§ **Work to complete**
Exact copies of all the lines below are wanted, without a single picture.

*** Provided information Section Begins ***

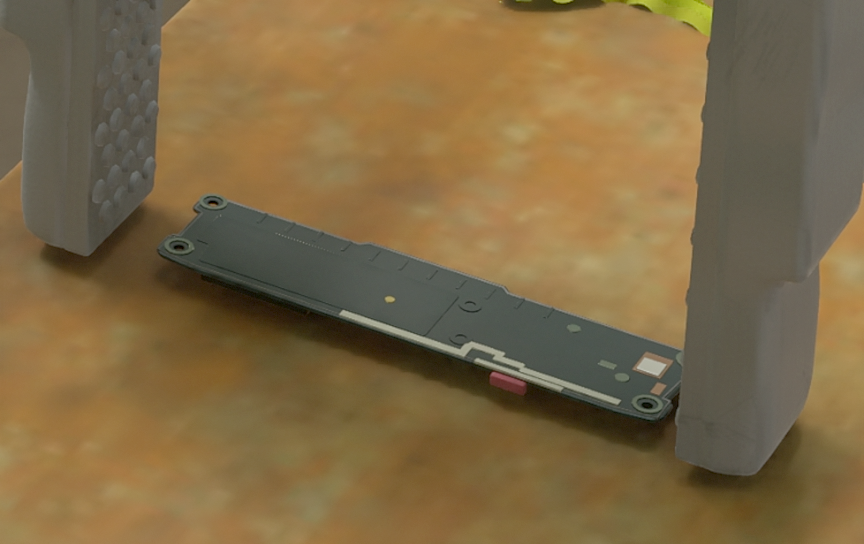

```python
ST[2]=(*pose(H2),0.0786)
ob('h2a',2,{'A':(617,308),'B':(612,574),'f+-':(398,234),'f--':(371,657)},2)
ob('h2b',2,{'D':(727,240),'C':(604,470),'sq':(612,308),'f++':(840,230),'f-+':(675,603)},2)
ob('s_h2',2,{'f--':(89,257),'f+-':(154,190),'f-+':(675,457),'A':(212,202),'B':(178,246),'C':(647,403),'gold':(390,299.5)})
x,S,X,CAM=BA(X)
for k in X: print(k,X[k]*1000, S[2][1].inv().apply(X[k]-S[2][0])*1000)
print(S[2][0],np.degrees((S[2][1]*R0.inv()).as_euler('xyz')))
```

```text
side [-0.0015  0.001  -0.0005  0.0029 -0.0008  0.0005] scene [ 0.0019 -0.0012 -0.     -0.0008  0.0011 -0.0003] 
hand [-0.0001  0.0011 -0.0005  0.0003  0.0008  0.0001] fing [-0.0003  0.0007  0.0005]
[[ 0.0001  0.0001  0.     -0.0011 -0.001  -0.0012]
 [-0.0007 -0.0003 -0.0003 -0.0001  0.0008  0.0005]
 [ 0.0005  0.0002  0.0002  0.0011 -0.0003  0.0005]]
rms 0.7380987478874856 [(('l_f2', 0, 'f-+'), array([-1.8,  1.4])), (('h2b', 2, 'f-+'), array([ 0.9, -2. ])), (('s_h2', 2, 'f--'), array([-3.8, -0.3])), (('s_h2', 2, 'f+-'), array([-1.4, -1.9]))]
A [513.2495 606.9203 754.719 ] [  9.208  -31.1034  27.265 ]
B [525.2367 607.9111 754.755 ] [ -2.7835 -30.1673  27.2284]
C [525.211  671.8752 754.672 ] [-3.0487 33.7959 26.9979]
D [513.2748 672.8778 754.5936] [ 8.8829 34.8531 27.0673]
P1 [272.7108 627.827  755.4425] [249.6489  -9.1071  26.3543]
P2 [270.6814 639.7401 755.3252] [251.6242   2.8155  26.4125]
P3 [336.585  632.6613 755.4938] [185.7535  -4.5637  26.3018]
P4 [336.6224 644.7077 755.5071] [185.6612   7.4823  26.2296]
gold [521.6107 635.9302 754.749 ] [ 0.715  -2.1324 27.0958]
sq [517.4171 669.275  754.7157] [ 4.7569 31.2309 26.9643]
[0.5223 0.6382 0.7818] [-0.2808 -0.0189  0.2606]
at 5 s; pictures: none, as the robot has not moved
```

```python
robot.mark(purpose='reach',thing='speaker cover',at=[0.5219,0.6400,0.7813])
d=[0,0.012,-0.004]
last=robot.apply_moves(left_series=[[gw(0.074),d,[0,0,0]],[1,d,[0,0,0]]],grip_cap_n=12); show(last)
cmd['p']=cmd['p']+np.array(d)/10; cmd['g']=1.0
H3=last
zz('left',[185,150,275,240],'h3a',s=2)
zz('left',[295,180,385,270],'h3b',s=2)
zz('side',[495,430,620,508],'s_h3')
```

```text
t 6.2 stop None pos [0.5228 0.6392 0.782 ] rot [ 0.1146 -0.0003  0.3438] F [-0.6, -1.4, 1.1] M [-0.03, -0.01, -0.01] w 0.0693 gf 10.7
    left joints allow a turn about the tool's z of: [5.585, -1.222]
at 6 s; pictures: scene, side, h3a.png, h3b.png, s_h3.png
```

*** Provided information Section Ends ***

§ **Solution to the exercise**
```python
ST[2]=(*pose(H2),0.0786)
ob('h2a',2,{'A':(617,308),'B':(612,574),'f+-':(398,234),'f--':(371,657)},2)
ob('h2b',2,{'D':(727,240),'C':(604,470),'sq':(612,308),'f++':(840,230),'f-+':(675,603)},2)
ob('s_h2',2,{'f--':(89,257),'f+-':(154,190),'f-+':(675,457),'A':(212,202),'B':(178,246),'C':(647,403),'gold':(390,299.5)})
x,S,X,CAM=BA(X)
for k in X: print(k,X[k]*1000, S[2][1].inv().apply(X[k]-S[2][0])*1000)
print(S[2][0],np.degrees((S[2][1]*R0.inv()).as_euler('xyz')))
```

```text
side [-0.0015  0.001  -0.0005  0.0029 -0.0008  0.0005] scene [ 0.0019 -0.0012 -0.     -0.0008  0.0011 -0.0003] 
hand [-0.0001  0.0011 -0.0005  0.0003  0.0008  0.0001] fing [-0.0003  0.0007  0.0005]
[[ 0.0001  0.0001  0.     -0.0011 -0.001  -0.0012]
 [-0.0007 -0.0003 -0.0003 -0.0001  0.0008  0.0005]
 [ 0.0005  0.0002  0.0002  0.0011 -0.0003  0.0005]]
rms 0.7380987478874856 [(('l_f2', 0, 'f-+'), array([-1.8,  1.4])), (('h2b', 2, 'f-+'), array([ 0.9, -2. ])), (('s_h2', 2, 'f--'), array([-3.8, -0.3])), (('s_h2', 2, 'f+-'), array([-1.4, -1.9]))]
A [513.2495 606.9203 754.719 ] [  9.208  -31.1034  27.265 ]
B [525.2367 607.9111 754.755 ] [ -2.7835 -30.1673  27.2284]
C [525.211  671.8752 754.672 ] [-3.0487 33.7959 26.9979]
D [513.2748 672.8778 754.5936] [ 8.8829 34.8531 27.0673]
P1 [272.7108 627.827  755.4425] [249.6489  -9.1071  26.3543]
P2 [270.6814 639.7401 755.3252] [251.6242   2.8155  26.4125]
P3 [336.585  632.6613 755.4938] [185.7535  -4.5637  26.3018]
P4 [336.6224 644.7077 755.5071] [185.6612   7.4823  26.2296]
gold [521.6107 635.9302 754.749 ] [ 0.715  -2.1324 27.0958]
sq [517.4171 669.275  754.7157] [ 4.7569 31.2309 26.9643]
[0.5223 0.6382 0.7818] [-0.2808 -0.0189  0.2606]
at 5 s; pictures: none, as the robot has not moved
```

```python
robot.mark(purpose='reach',thing='speaker cover',at=[0.5219,0.6400,0.7813])
d=[0,0.012,-0.004]
last=robot.apply_moves(left_series=[[gw(0.074),d,[0,0,0]],[1,d,[0,0,0]]],grip_cap_n=12); show(last)
cmd['p']=cmd['p']+np.array(d)/10; cmd['g']=1.0
H3=last
zz('left',[185,150,275,240],'h3a',s=2)
zz('left',[295,180,385,270],'h3b',s=2)
zz('side',[495,430,620,508],'s_h3')
```

```text
t 6.2 stop None pos [0.5228 0.6392 0.782 ] rot [ 0.1146 -0.0003  0.3438] F [-0.6, -1.4, 1.1] M [-0.03, -0.01, -0.01] w 0.0693 gf 10.7
    left joints allow a turn about the tool's z of: [5.585, -1.222]
at 6 s; pictures: scene, side, h3a.png, h3b.png, s_h3.png
```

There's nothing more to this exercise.